太平洋戦争中、沖縄から九州に疎開する人たちを乗せた対馬丸が鹿児島沖でアメリカ軍の潜水艦に撃沈され、800人近くの子どもを含む1484人の命が失われました。この悲劇を語り継ぐ活動を続けてきた沖縄県の対馬丸記念館に初めて戦後生まれの語り部が誕生し、語り部のデビューまでを取材しました。

(沖縄局アナウンサー/大谷奈央)

若き語り部の誕生 

2023年9月、沖縄県那覇市の対馬丸記念館で行われた、語り部の認定式。
記念館初となる戦後生まれの語り部・花岡麗華(はなおか・れいか)さんです。

花岡さんは、県内の小中学校で相談員として働きながら、沖縄戦の講話などの平和ガイドを行っています。

体験者でもない遺族でもない立場から話をするのは、やはり難しさもあるけれど、私はこう思っているよ、みんなはどう思う?というような同じ目線で話せたら。

沖縄戦の悲劇を語り継ぐ記念館

那覇市にある対馬丸記念館。
1484人が命を落とした疎開船・対馬丸の悲劇を繰り返さないことを目的に、2004年にオープンしました。

開館当時から行われているのが、語り部による講話です。

生存者や遺族で構成され、それぞれの体験をもとに対馬丸の悲劇を伝えてきました。
しかし、かつて10人以上いた語り部も高齢化の影響でいまでは6人に。
今後の語り部の継続が課題になっていました。

戦争を経験していない私が、戦争を知らない世代に伝える

記念館が募集した語り部の育成に賛同した、花岡さん。
半年かけて語り部たちの講話を学びました。

その中で、花岡さんがひきつけられた語り部がいます。

髙良政勝(たから・まさかつ)さんです。
4歳のとき家族で対馬丸に乗船し、両親と兄弟あわせて9人を亡くしました。
現在も語り部として体験談を伝えています。

花岡さんが胸を打たれたのは、懸命に息子の命を守った末、力尽きて亡くなった髙良さんの父親の姿でした。

髙良政勝さん
あの時台風が発生していましたからね、波が荒くていかだにすがっているのが懸命で。
4歳にしてあれだけ我慢していたんだ、我慢強いなと自分では最初思っていたんです。
ところが、あとで話を聞きますと、親父が後ろから支えていたんですね。

髙良さんの実体験や家族への思いを伝えたい。
花岡さんの大きな原動力になりました。

一方、髙良さんも戦後生まれの語り部の誕生に希望を感じています。

語り継いでいけるというのは、非常に私としても嬉しいです。

自分なりに伝えるにはどうしたらいいか。

模索の末、挑戦したのは、子どもたちが親しみやすいオリジナルの絵で表現することでした。
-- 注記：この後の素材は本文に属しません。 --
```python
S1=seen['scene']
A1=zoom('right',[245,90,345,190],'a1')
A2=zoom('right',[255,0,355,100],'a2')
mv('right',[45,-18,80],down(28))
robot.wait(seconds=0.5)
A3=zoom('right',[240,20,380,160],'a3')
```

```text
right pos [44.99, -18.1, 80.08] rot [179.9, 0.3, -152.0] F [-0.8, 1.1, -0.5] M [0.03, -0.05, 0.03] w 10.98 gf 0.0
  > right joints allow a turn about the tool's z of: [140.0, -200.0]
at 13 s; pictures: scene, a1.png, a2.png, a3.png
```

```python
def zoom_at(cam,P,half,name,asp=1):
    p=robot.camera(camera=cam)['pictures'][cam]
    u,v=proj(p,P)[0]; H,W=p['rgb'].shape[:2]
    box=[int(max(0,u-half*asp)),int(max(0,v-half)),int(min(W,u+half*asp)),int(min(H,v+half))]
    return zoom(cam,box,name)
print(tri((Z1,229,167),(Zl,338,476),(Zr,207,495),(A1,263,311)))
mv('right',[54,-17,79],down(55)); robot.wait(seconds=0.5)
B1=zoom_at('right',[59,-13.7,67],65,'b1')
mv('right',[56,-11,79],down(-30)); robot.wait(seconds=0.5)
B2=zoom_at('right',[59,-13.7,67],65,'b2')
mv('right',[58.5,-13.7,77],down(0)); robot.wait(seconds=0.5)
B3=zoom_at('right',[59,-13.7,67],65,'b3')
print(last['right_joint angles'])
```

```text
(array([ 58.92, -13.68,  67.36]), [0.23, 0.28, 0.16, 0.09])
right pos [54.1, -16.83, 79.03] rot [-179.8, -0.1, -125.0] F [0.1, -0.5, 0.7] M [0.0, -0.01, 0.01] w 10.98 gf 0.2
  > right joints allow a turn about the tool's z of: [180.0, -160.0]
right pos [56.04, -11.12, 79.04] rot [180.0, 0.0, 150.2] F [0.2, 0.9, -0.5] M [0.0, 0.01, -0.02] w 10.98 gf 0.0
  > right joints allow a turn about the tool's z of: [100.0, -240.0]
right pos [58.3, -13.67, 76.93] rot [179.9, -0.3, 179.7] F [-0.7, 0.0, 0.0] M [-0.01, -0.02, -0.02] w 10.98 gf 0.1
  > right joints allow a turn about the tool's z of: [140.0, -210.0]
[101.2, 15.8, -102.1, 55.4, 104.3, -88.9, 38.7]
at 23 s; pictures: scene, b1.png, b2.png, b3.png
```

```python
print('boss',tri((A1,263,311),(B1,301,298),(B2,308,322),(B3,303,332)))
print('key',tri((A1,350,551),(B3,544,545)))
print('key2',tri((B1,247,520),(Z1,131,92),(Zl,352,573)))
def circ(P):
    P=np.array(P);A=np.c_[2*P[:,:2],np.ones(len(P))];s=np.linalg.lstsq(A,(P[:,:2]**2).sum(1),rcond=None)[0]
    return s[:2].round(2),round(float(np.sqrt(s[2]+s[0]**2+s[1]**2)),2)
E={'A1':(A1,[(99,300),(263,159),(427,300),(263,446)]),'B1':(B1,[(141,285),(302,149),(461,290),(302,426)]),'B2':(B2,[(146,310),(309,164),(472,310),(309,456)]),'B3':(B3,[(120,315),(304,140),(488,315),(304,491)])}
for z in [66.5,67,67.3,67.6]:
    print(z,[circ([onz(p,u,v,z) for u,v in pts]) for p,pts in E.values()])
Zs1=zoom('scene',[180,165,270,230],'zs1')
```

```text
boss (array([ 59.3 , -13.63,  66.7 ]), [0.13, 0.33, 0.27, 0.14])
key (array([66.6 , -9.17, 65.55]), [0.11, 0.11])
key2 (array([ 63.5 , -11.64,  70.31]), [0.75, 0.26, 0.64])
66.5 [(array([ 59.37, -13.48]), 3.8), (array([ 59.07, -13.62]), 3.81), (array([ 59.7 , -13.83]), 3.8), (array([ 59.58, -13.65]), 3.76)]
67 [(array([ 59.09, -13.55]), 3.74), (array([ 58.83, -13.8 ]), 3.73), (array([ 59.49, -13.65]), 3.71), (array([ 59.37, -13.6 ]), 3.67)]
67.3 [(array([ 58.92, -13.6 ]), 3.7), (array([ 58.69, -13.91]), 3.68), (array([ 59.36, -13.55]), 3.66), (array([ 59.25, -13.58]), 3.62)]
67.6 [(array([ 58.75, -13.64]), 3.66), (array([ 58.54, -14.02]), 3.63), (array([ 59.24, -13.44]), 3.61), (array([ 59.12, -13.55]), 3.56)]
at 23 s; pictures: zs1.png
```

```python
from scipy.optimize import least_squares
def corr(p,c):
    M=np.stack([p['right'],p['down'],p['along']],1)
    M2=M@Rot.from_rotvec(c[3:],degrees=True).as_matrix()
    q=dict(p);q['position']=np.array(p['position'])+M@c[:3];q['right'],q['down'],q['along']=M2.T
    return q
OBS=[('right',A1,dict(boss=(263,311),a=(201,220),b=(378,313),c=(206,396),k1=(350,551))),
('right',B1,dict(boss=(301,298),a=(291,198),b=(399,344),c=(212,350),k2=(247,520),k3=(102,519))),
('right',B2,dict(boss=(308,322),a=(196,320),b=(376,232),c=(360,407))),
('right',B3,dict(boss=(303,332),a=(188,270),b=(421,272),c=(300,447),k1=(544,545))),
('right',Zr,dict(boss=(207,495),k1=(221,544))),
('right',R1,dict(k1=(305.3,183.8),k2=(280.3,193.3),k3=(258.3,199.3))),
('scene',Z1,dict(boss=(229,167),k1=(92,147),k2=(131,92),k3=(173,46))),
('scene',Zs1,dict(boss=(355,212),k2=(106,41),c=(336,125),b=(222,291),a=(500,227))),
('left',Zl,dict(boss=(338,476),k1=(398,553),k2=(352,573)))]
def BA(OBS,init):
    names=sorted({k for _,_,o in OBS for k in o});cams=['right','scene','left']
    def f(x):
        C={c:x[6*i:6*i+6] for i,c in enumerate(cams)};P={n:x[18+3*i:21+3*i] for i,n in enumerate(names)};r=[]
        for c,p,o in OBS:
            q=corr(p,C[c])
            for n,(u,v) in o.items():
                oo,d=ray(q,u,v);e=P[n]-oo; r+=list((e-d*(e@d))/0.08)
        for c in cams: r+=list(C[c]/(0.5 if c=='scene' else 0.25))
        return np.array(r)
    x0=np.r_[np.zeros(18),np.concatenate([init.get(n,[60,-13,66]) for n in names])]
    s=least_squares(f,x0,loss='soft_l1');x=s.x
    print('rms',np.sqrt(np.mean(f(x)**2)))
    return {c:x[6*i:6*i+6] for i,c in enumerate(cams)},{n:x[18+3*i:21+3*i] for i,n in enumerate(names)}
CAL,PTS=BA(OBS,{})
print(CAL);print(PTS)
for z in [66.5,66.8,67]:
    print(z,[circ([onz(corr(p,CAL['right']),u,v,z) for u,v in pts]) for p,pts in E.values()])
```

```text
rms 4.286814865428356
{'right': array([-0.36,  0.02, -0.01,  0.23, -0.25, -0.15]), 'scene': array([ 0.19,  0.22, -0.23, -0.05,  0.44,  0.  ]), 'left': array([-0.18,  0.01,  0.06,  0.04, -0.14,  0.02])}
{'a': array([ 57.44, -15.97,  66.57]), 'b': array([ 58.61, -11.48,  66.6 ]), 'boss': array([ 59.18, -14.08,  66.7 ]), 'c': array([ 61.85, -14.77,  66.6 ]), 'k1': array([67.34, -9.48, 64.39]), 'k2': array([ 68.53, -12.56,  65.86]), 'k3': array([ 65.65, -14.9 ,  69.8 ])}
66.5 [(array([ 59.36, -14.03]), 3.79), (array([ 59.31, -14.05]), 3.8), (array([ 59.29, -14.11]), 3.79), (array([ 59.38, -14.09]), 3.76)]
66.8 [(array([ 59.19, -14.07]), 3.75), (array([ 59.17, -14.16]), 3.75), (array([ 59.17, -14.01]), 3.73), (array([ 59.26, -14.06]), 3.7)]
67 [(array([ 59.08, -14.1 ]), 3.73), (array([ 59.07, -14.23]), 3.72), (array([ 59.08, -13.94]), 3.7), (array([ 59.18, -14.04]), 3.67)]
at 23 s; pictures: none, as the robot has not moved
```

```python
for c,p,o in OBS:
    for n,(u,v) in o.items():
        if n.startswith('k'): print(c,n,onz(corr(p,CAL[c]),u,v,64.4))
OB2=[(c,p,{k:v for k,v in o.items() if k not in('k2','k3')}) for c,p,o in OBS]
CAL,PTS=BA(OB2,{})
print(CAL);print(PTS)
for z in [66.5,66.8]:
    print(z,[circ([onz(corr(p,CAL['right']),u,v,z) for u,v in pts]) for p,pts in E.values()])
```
体験だけでなく、語り部の思いも正確に伝えようと数か月かけて書き上げました。

髙良さんの話を聞いて最初に印象を受けたのが、家族の愛。
またそれを同じように伝えたいなって。
大切なものを失うことになるんだよっていうのを表現したいんです。

語り部デビューの日

中学3年生およそ30人に向けて、思いを込めて作った物語を伝えます。

ぼくは、なんとかいかだにつかまって、夜は凍える空の下、昼は焼けつく太陽の下で3日間過ごし、助け出された。

でも本当は、ぼくは一人じゃなかった。
海に投げ出されたとき、

ずっと、ぼくの背中でぼくが沈まないように支えてくれていたお父さんがいたんだ。

お父さんはぼくが救助される姿を見ると安心したのか力尽き、海の中へと沈んでしまった。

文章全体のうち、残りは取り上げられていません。